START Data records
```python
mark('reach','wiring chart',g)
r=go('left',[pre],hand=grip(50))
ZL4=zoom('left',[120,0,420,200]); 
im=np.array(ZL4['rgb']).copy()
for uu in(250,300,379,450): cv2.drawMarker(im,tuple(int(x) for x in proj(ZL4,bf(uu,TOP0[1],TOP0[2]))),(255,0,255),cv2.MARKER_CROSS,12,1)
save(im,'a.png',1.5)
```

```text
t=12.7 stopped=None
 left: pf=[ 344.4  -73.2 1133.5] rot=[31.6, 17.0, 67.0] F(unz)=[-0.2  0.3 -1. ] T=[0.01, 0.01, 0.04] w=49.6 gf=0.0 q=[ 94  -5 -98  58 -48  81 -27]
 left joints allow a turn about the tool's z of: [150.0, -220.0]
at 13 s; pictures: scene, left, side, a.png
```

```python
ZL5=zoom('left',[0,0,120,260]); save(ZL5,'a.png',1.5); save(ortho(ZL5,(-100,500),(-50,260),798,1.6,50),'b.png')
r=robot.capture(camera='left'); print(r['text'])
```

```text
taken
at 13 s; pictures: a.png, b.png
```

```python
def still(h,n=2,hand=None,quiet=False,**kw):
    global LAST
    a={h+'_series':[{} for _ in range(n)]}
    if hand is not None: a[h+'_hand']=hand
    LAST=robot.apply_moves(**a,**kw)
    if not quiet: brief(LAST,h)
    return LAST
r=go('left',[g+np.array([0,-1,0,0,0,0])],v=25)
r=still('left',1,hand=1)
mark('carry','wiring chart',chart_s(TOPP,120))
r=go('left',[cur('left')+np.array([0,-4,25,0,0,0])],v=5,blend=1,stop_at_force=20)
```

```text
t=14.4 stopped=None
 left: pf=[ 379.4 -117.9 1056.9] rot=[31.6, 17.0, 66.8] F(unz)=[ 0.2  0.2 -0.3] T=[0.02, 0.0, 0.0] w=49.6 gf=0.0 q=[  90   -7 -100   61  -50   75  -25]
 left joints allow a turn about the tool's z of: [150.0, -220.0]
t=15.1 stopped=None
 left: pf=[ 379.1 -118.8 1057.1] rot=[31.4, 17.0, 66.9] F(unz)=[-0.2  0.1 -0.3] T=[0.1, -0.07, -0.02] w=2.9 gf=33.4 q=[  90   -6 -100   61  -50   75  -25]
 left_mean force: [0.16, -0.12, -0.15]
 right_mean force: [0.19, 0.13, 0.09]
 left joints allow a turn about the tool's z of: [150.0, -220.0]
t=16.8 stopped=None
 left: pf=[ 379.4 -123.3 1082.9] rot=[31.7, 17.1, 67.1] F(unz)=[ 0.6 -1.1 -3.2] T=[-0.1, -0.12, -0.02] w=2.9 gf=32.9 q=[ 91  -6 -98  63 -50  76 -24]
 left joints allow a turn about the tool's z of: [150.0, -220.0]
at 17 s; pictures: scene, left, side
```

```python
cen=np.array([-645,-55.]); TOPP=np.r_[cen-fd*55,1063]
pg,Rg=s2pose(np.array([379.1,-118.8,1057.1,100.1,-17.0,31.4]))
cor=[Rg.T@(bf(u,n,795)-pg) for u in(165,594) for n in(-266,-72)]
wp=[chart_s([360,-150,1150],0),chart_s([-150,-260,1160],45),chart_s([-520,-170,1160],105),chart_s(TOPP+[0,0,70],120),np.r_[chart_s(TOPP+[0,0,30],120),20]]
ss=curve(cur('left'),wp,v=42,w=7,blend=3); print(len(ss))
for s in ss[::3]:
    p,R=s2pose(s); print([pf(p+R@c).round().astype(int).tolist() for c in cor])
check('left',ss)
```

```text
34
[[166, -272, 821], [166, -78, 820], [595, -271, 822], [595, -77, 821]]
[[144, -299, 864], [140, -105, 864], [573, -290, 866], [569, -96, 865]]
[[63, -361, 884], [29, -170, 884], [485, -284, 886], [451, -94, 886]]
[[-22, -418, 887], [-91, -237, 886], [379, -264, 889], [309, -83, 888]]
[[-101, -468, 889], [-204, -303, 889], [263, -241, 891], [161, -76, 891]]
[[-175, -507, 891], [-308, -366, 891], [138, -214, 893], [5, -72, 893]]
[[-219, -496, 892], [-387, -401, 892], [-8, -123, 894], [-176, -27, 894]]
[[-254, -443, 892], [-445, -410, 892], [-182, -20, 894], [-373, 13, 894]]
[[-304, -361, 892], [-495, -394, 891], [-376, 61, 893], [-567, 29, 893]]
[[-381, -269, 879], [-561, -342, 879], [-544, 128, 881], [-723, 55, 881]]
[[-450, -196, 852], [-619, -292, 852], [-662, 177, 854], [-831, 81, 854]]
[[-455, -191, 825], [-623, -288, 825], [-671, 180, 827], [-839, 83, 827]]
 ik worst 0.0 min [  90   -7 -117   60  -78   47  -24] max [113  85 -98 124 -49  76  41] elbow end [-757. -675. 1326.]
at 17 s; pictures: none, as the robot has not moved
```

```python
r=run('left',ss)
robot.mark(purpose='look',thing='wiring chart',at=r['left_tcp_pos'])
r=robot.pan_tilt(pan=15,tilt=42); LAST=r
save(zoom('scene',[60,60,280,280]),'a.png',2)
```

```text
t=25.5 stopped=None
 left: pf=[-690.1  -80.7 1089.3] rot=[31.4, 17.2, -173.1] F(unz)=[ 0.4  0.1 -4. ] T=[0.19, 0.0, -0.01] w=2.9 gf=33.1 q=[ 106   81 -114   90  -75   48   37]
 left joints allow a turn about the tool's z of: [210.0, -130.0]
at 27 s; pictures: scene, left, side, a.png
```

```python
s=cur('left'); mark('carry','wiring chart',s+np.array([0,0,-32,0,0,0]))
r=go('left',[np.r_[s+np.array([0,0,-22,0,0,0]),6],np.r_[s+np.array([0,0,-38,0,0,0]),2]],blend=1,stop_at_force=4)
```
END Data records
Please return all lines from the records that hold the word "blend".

r=go('left',[cur('left')+np.array([0,-4,25,0,0,0])],v=5,blend=1,stop_at_force=20)
ss=curve(cur('left'),wp,v=42,w=7,blend=3); print(len(ss))
r=go('left',[np.r_[s+np.array([0,0,-22,0,0,0]),6],np.r_[s+np.array([0,0,-38,0,0,0]),2]],blend=1,stop_at_force=4)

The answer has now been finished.